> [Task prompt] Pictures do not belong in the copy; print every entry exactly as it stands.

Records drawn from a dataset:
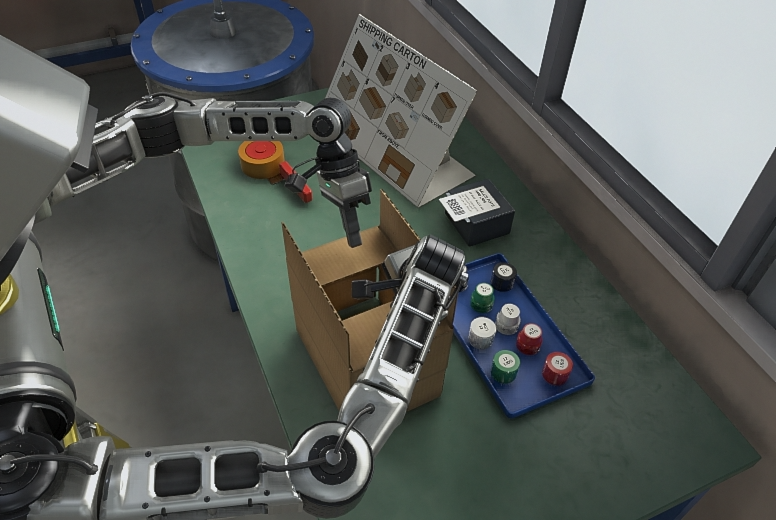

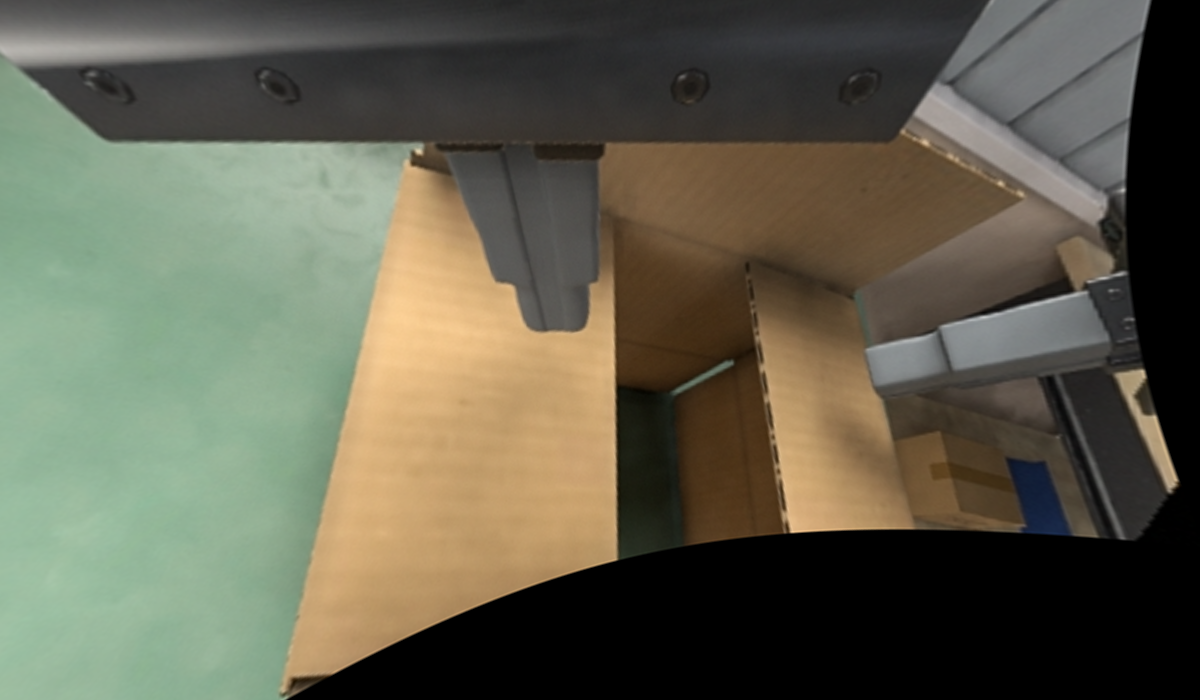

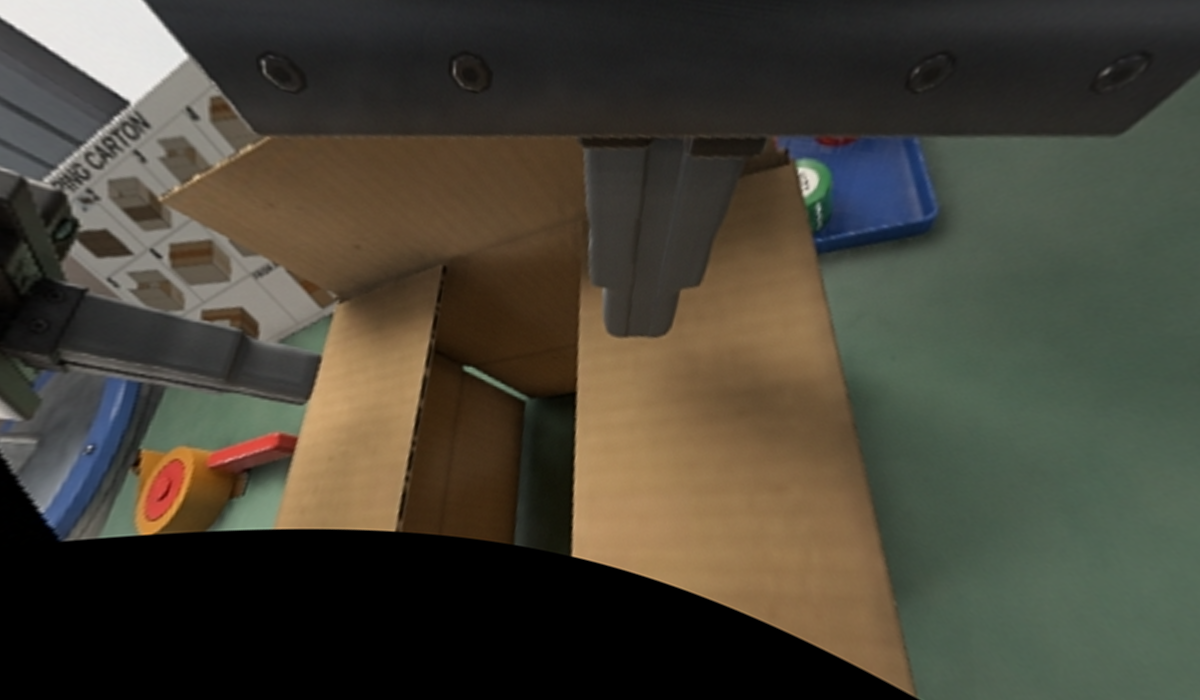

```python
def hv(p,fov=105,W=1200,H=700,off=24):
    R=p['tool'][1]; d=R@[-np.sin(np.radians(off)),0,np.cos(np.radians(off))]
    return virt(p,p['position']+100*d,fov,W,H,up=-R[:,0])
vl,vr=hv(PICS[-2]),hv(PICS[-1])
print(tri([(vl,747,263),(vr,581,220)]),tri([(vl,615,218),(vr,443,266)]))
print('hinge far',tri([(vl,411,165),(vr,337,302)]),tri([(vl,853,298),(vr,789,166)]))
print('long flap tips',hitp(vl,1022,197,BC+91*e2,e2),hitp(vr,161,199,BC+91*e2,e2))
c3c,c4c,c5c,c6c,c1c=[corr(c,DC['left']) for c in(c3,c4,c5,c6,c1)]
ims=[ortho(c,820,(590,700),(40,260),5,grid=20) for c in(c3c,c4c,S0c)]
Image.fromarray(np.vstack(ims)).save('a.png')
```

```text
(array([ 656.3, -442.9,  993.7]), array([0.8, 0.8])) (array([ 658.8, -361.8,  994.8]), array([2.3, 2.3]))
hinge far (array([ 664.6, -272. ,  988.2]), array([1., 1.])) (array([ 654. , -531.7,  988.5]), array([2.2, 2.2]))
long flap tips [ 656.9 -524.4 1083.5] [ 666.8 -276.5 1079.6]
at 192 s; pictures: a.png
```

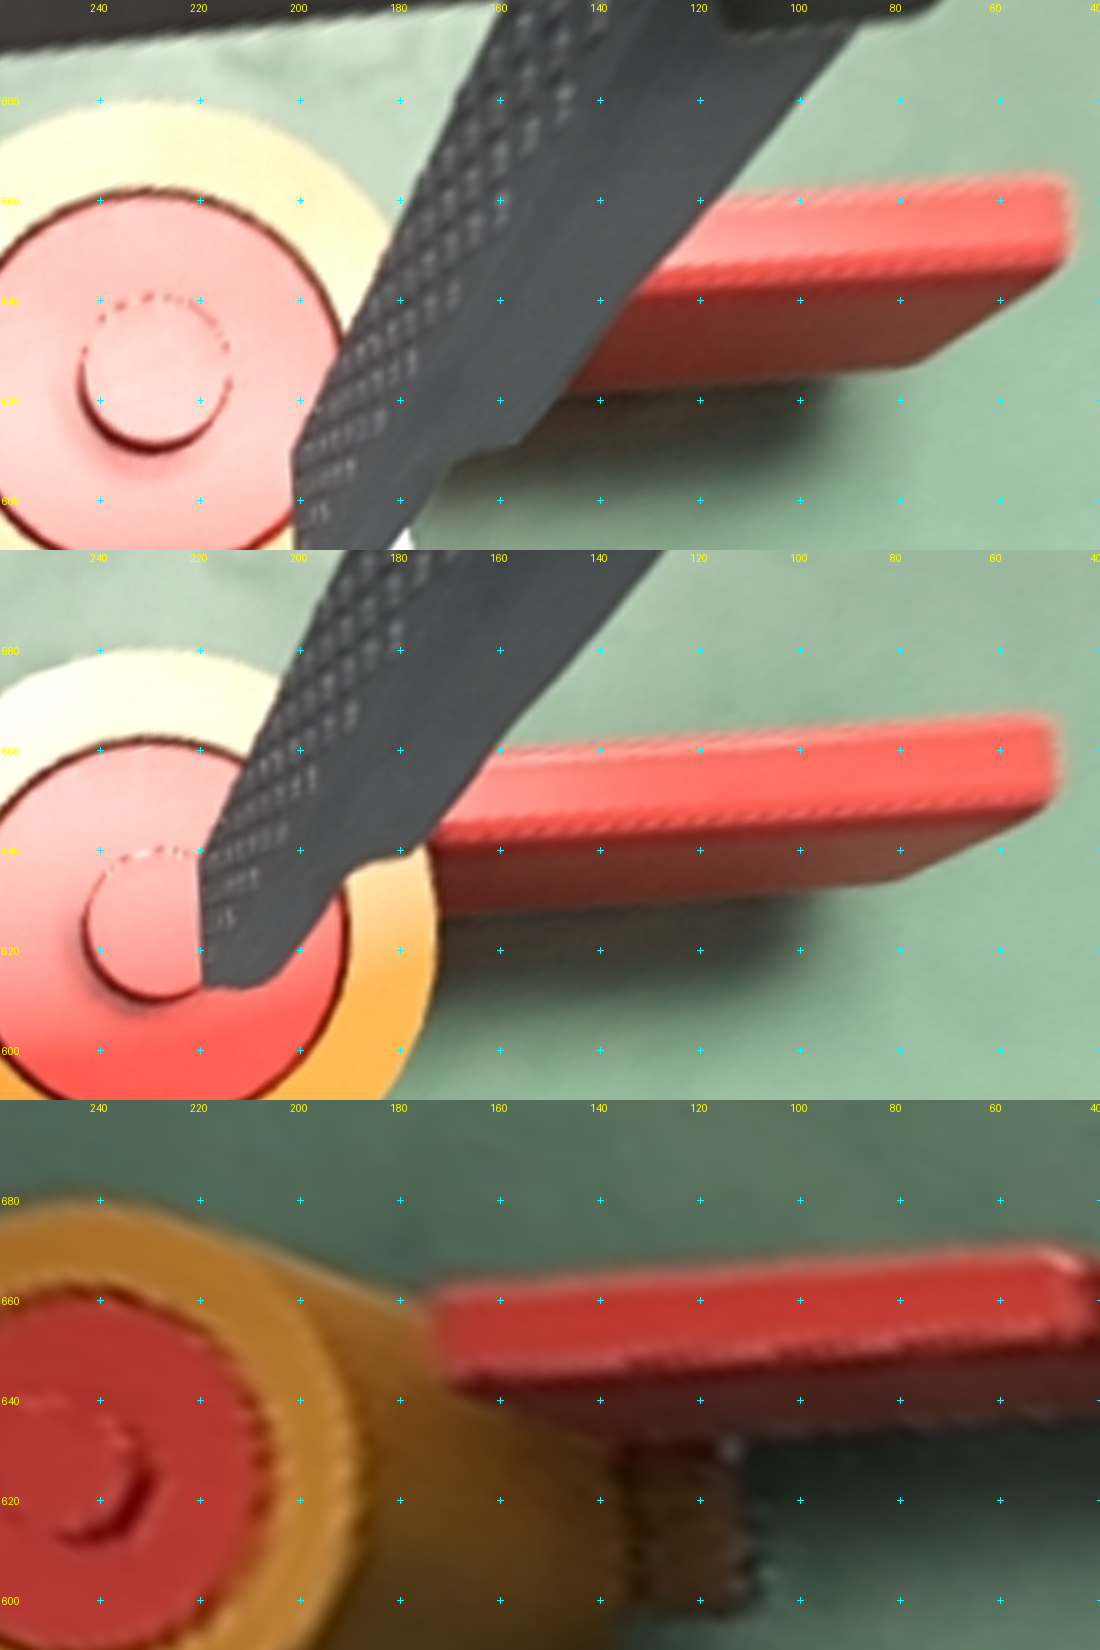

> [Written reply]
```python
def hv(p,fov=105,W=1200,H=700,off=24):
    R=p['tool'][1]; d=R@[-np.sin(np.radians(off)),0,np.cos(np.radians(off))]
    return virt(p,p['position']+100*d,fov,W,H,up=-R[:,0])
vl,vr=hv(PICS[-2]),hv(PICS[-1])
print(tri([(vl,747,263),(vr,581,220)]),tri([(vl,615,218),(vr,443,266)]))
print('hinge far',tri([(vl,411,165),(vr,337,302)]),tri([(vl,853,298),(vr,789,166)]))
print('long flap tips',hitp(vl,1022,197,BC+91*e2,e2),hitp(vr,161,199,BC+91*e2,e2))
c3c,c4c,c5c,c6c,c1c=[corr(c,DC['left']) for c in(c3,c4,c5,c6,c1)]
ims=[ortho(c,820,(590,700),(40,260),5,grid=20) for c in(c3c,c4c,S0c)]
Image.fromarray(np.vstack(ims)).save('a.png')
```

```text
(array([ 656.3, -442.9,  993.7]), array([0.8, 0.8])) (array([ 658.8, -361.8,  994.8]), array([2.3, 2.3]))
hinge far (array([ 664.6, -272. ,  988.2]), array([1., 1.])) (array([ 654. , -531.7,  988.5]), array([2.2, 2.2]))
long flap tips [ 656.9 -524.4 1083.5] [ 666.8 -276.5 1079.6]
at 192 s; pictures: a.png
```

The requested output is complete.